Florian Willomitzer is an Associate Professor at the Wyant College of Optical Sciences – University of Arizona. He directs the Computational 3D Imaging and Measurement (3DIM) Lab, where he and his postdocs and students work on novel techniques to image hidden objects through scattering media or around corners, unconventional methods for precise VR eye-tracking, high-resolution holographic displays, novel techniques for optical free-space communication, and the implementation of high-precision metrology methods in low-cost mobile handheld devices. Moreover, the group develops novel time-of-flight and structured light 3D imaging techniques working at depth resolutions in the 100μm-range.

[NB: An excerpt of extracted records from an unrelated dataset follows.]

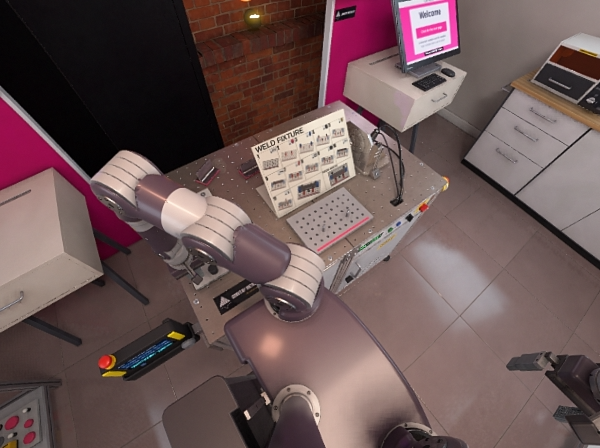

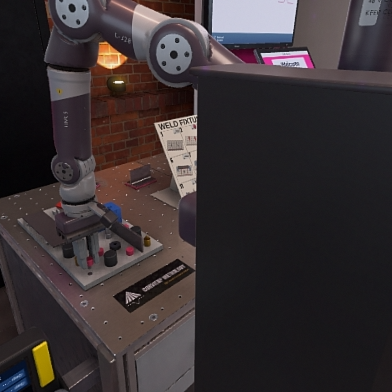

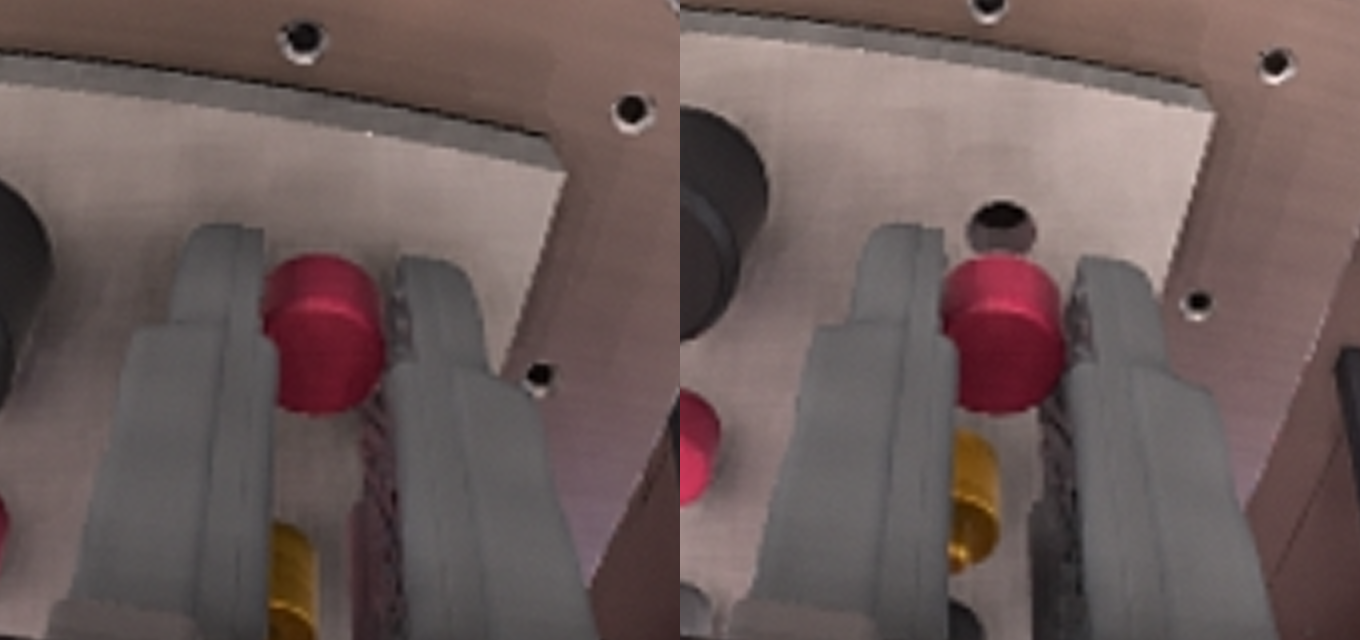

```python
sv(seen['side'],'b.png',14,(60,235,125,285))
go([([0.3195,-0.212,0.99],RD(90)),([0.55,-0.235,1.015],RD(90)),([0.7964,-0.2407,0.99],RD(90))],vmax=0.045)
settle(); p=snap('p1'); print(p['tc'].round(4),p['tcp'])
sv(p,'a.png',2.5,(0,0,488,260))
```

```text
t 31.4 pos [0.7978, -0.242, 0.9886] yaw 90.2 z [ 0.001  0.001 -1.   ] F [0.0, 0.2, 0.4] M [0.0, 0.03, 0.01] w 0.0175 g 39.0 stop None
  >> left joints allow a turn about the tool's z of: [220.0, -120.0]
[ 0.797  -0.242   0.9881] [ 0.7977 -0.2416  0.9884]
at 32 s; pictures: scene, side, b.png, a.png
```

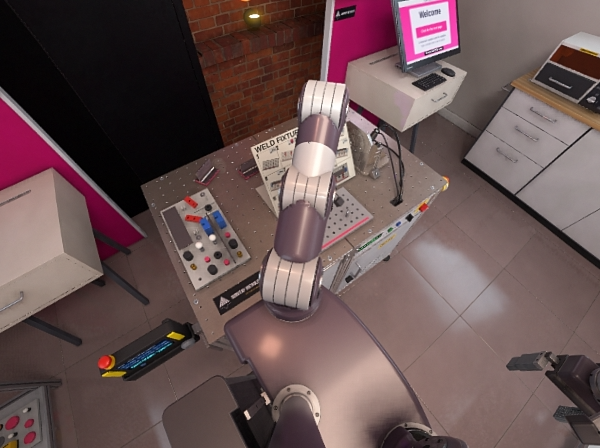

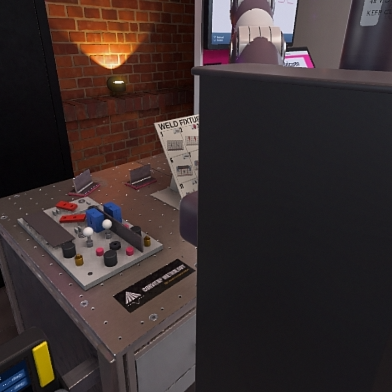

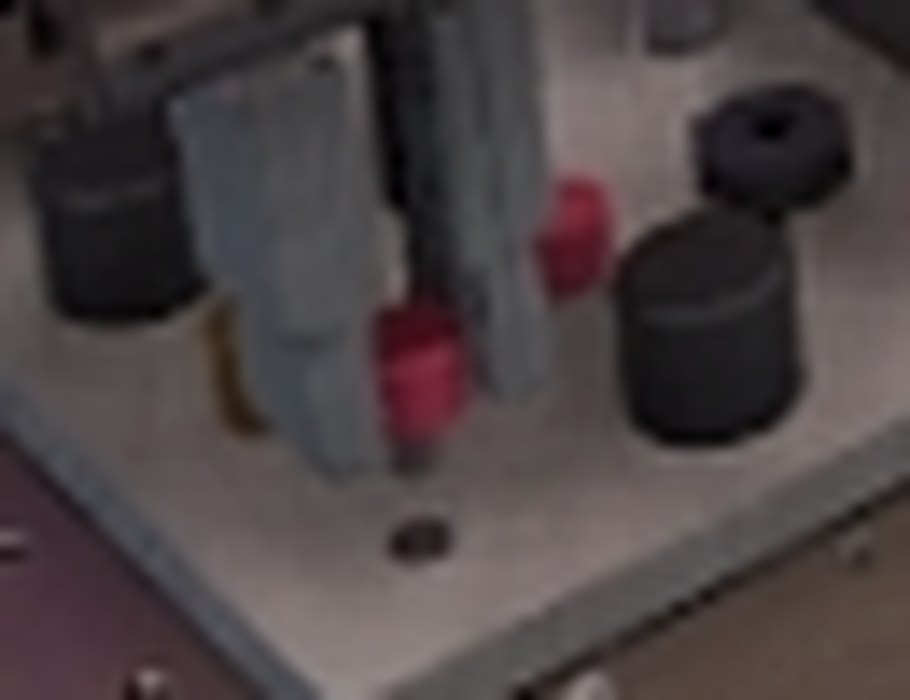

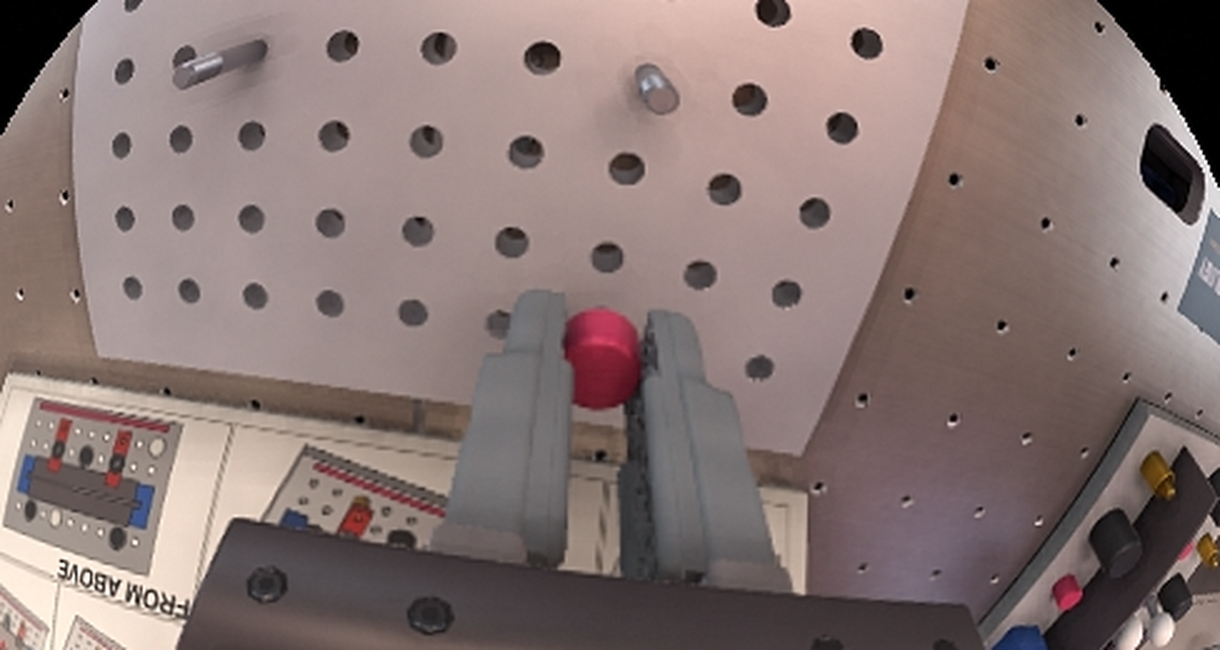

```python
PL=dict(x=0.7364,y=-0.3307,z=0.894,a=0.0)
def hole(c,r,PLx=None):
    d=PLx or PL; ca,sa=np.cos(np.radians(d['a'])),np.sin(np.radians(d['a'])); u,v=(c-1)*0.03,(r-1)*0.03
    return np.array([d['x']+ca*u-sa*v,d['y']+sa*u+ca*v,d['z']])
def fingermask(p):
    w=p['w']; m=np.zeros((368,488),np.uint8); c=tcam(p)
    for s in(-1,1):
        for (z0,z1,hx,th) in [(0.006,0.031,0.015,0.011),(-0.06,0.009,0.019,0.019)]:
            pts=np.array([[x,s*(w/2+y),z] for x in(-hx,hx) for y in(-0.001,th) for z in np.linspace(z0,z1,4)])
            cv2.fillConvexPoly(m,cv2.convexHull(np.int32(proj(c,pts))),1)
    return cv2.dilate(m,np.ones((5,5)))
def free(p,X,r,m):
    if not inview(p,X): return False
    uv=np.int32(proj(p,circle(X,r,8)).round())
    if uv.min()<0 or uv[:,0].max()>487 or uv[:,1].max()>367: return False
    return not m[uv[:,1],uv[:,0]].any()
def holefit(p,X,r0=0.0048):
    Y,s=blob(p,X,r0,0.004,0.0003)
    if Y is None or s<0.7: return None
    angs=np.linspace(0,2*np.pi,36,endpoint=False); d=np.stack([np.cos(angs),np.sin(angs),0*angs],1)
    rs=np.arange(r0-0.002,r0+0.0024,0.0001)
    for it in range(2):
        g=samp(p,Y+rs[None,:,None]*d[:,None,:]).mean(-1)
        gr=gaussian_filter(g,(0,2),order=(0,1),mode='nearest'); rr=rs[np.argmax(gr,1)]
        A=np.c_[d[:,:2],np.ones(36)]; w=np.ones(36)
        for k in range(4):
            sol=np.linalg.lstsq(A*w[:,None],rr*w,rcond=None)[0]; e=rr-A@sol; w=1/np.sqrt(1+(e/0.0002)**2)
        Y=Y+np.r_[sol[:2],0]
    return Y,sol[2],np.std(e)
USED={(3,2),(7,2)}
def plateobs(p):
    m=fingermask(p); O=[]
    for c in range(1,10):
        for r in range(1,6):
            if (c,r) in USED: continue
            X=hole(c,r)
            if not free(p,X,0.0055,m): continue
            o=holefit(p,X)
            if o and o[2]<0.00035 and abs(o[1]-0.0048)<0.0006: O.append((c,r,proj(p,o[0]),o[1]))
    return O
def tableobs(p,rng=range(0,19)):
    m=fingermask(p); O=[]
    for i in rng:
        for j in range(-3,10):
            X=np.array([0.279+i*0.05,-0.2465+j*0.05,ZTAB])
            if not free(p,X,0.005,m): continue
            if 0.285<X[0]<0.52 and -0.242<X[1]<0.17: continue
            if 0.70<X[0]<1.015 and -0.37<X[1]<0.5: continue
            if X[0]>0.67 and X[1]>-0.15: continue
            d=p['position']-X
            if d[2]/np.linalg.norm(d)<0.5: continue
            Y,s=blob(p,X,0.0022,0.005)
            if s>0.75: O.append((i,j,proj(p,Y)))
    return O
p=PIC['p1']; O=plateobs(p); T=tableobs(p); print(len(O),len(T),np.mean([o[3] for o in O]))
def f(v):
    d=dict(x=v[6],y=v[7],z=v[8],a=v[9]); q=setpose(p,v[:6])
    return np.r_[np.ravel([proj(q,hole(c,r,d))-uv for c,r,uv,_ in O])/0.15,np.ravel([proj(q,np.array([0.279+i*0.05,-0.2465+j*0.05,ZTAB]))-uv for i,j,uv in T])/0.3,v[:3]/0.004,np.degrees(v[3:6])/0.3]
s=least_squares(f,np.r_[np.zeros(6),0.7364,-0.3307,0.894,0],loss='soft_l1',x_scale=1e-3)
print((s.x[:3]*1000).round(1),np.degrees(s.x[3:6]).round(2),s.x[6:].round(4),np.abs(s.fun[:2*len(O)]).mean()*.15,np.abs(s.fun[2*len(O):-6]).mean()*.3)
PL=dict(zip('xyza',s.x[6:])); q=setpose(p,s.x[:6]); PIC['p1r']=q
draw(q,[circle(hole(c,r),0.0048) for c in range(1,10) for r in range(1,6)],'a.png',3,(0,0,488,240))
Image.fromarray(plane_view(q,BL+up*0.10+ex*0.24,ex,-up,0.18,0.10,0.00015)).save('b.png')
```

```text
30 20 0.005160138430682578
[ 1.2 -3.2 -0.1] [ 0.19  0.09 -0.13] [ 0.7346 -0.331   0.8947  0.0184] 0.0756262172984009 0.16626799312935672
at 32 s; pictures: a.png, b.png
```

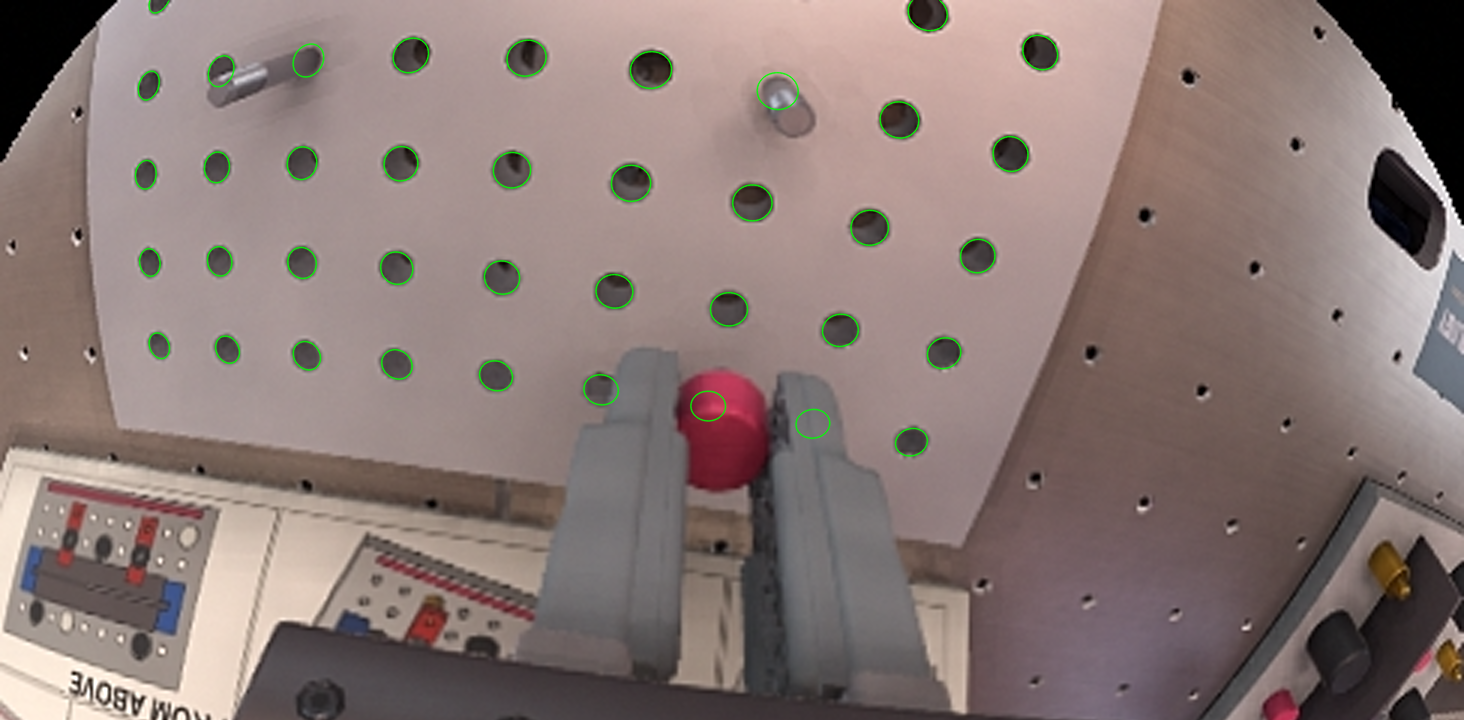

Prof. Willomitzer serves/served Chair and Host of the Optica Incubator on Imaging Through 100 Scattering Lengths, Chair and Committee Member of several Optica COSI conferences, Optics Chair of the 2022 IEEE ICCP conference, Committee member of Optica FiO, DGaO, and ODF conferences, and as reviewer for the Nature portfolio (Nature, Nature Photonics, Nature LSA), Optica (formerly OSA), SPIE, IEEE, and CVPR. He is recipient of the NSF CRII grant, winner of the Optica 20th Anniversary Challenge, OSA Senior Member, and his Ph.D. thesis was awarded with the Springer Theses Award for Outstanding Ph.D. Research.